Recently I discovered the delightful videocaster Tom Nicholas. A charming man who covers economics, politics, and culture, he has a witty but laid-back style that helps him cover some pretty serious subjects. My introduction to his work was a YouTube episode on why everything is so grifty these days, which I recommend seeing. Well, after you finish reading this.

It’s hard to sum up, but the short form is work and the economy aren’t so hot, business gurus sold advice on how to make money (while their business was guruhood), and eventually you end up with grifts everywhere. I’m not doing it justice, but, you get the idea – looking to have grifts is sort of normalized now.

While rewatching this episode because I’m some kind of masochist, I began wondering what this meant for the spiritual grifts that I often analyze. Which is where this column comes from, so here’s my thoughts.

Spiritual grifts have always been with humanity as long as there have been humans. It doesn’t take much historical reading to find such things, from failed cults to faked miracles. But there’s something about today’s spiritual grifts where they seem to be varied, ominpresent, and a lot of people are in on them.

Which seems sort of weird. Are there this many chosen ones, like can someone choose among the chosen ones to narrow it down? Why can’t all the messages from the Space Brothers, you know, line up? How come the Ascended Masters only now care about vaccination? I mean, how did we get here?
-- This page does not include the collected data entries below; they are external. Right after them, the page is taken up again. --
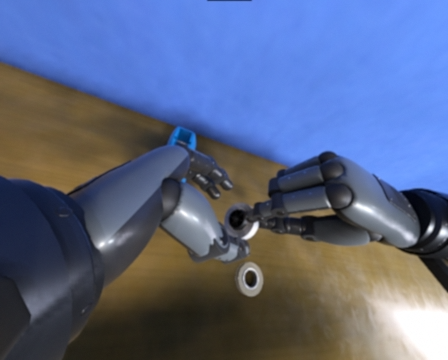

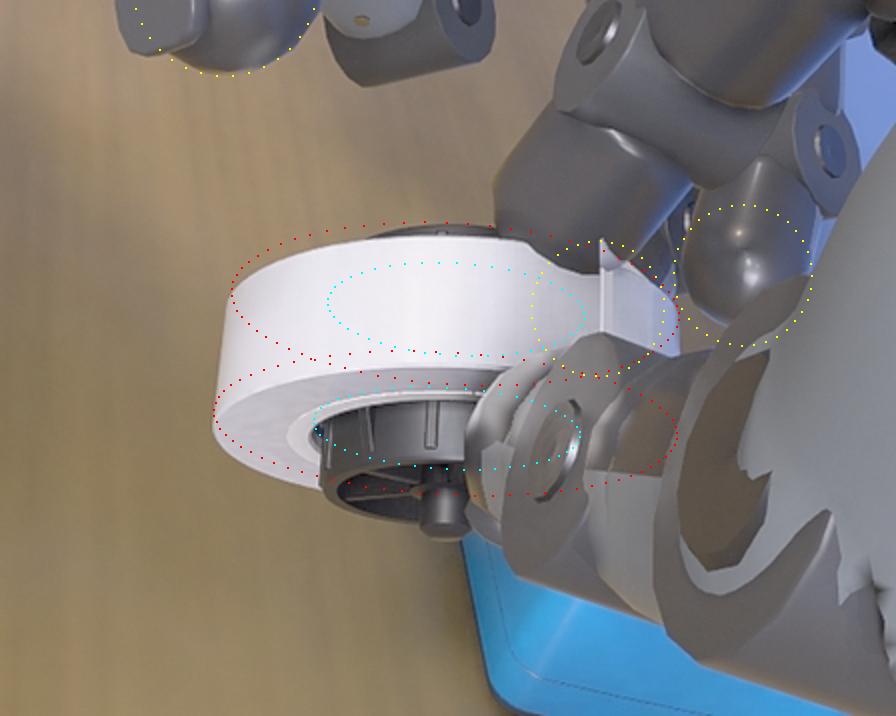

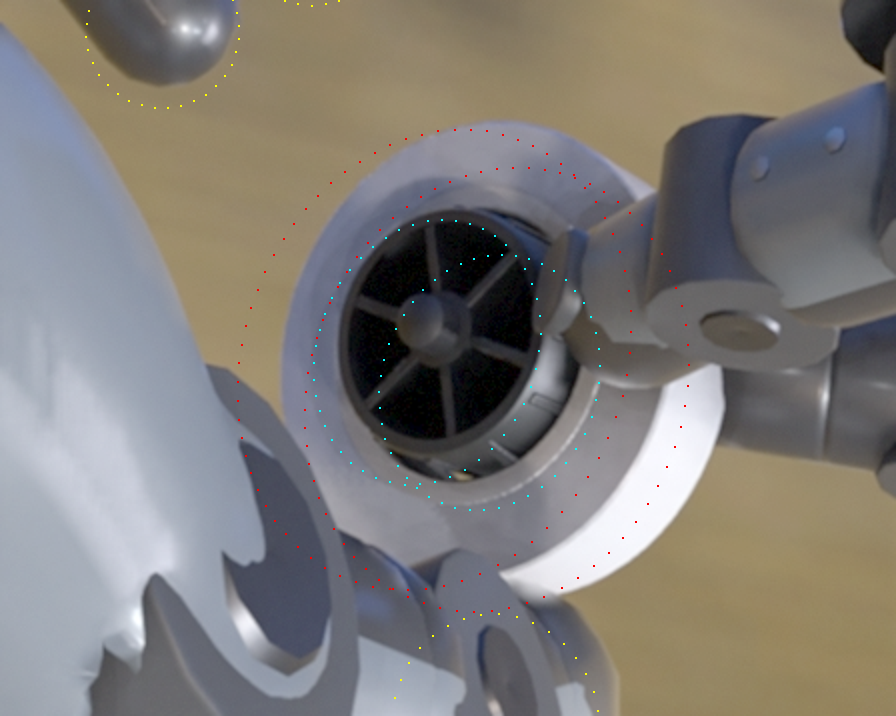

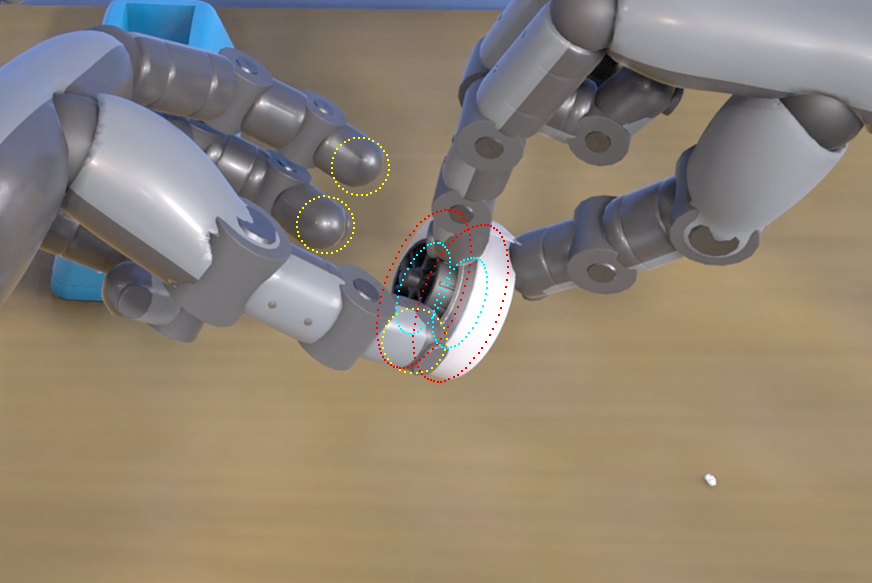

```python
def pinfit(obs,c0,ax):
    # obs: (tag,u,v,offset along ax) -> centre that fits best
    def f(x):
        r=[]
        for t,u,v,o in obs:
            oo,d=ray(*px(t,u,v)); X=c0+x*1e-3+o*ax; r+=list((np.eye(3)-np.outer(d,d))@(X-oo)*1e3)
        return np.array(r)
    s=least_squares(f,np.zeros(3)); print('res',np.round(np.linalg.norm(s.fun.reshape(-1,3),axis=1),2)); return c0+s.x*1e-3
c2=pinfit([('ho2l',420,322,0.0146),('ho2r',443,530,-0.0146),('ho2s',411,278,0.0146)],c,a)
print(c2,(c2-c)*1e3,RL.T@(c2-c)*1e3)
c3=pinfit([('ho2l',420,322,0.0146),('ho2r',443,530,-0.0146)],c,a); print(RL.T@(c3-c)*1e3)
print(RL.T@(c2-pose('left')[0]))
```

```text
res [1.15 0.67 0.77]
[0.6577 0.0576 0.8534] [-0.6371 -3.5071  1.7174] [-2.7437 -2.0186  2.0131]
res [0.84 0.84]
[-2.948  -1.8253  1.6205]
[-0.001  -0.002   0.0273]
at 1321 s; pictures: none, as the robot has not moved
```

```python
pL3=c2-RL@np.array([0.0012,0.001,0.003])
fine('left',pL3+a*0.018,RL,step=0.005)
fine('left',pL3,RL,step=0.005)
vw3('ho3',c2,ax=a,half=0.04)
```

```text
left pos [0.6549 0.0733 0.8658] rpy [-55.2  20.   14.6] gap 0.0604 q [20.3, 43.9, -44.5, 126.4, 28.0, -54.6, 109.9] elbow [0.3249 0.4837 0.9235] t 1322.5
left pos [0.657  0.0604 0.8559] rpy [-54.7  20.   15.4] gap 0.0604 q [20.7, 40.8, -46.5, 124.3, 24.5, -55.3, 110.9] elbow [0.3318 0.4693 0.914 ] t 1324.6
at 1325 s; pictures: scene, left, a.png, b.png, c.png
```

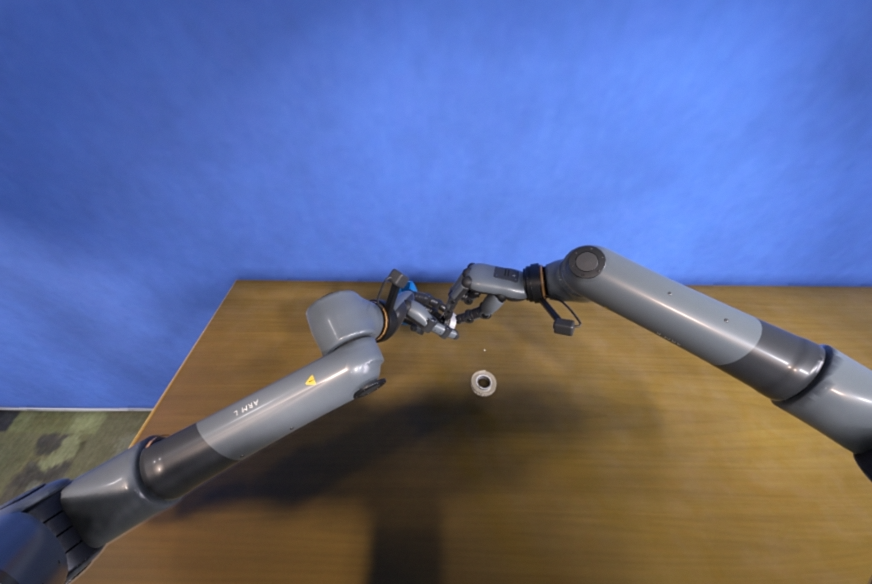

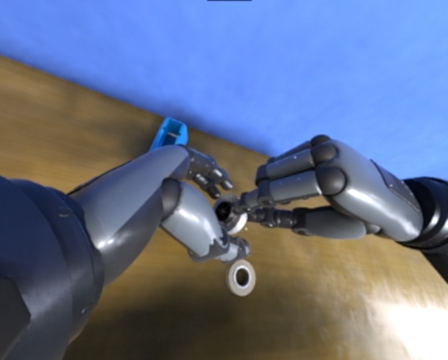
When I stepped back thanks to Mr. Nicholas, the answer seemed depressingly obvious.

First, grifts always take advantage of existing technology. The printing press changed every country that created it or adopted it – and also meant people could more easily print and spread bullshit. History is replete with opportunity pamphleteers and scam artists and people who lied fast and wrote just as fast on spiritual “issues.” The internet just makes it faster than we were used to a few decades ago – and easier to start a spiritual grift.

Secondly, many of us exist in a culture that contains what I might call “Capitalist Idolatry.” We are told to make money all the time, to turn everything to a profit, to look for the next thing. We’ve had years of business gurus pitching side hustles and passive income. We’ve internalized this, and for many people this seems to be instinctual.
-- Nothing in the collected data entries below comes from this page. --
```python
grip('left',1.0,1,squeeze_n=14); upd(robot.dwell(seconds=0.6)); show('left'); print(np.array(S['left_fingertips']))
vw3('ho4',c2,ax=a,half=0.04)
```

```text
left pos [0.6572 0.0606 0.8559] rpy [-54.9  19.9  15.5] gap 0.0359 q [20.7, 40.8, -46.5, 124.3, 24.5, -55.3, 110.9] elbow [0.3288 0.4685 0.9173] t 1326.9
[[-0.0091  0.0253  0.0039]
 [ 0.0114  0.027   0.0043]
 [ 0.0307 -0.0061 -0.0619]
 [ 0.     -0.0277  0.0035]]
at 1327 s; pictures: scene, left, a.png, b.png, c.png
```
Third, the economy hasn’t gone great for a lot of people. How many layoffs, restructurings, firings, our recessions have you been through? How many people lost their economic progress, or never even got a chance to start any progress? People have been let down by the economy, and they’re looking to make money, and that culture of hustle is there waiting to tell us we can do it – and beat the system!
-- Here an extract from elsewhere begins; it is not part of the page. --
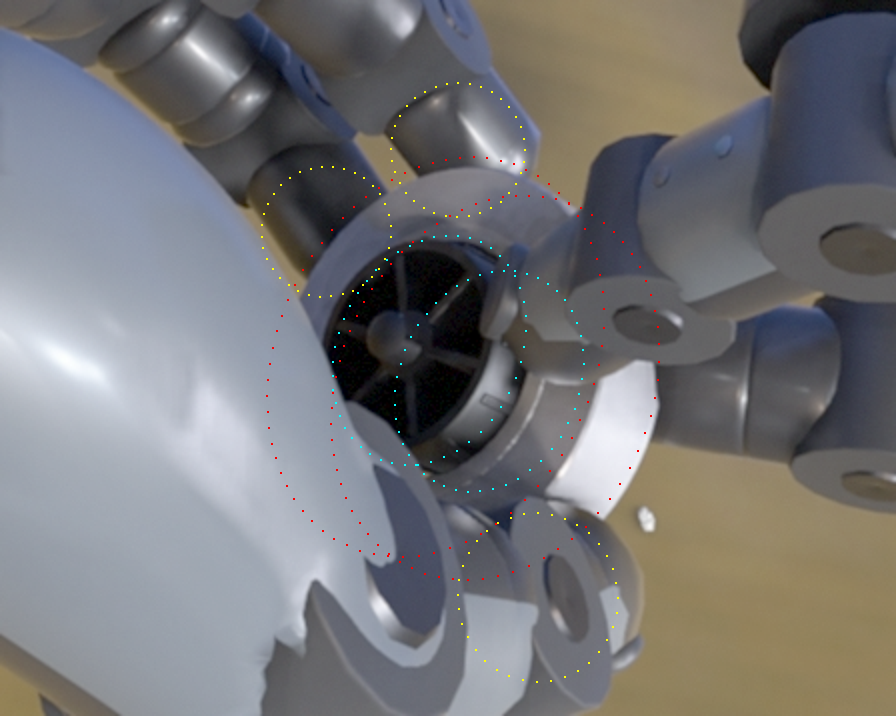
Fourth, American culture has normalized the spiritual grift. We have the so-called mainstream Christian grift, a historical lineage of tent revivalists, pass-the-plate evangelists, megachurches, and of course the televangelists and their empires. If people aren’t interested in that – or are rebelling against it – you can provide “alternative” spirituality and get your own grift going by doing something different while keeping the same old moneymaking routines.

Fifth, spiritual grift doesn’t require you to make anything unusual. Sure you can sell crystals and whatever, but it’s really easy to sell content which you can just make up and spew into the format of your choice. If you do want to sell merch you can get things manufactured or slap your brand name on some pre-made herbal medication or whatever. But for the most part, spiritual grift is no different than the various life coach and business guru scams.

Toss all that together and of course we’re awash in Spiritual grifts. They’be been around for awhile, we exist in a grifty culture, and the internet turned it up to eleven. When someone is flooded with TikTok, YouTube, and Podcast gurus, they might get ideas. They might even have some authentic spiritual insights, but that’s a seed for something neither spiritual or insightful.

What we face today in the world of spiritual grift is something more widespread and faster-moving than grifts of say a century ago. But nothing is actually unusual – we’ve all seen it before, throughout history and throughout our lives.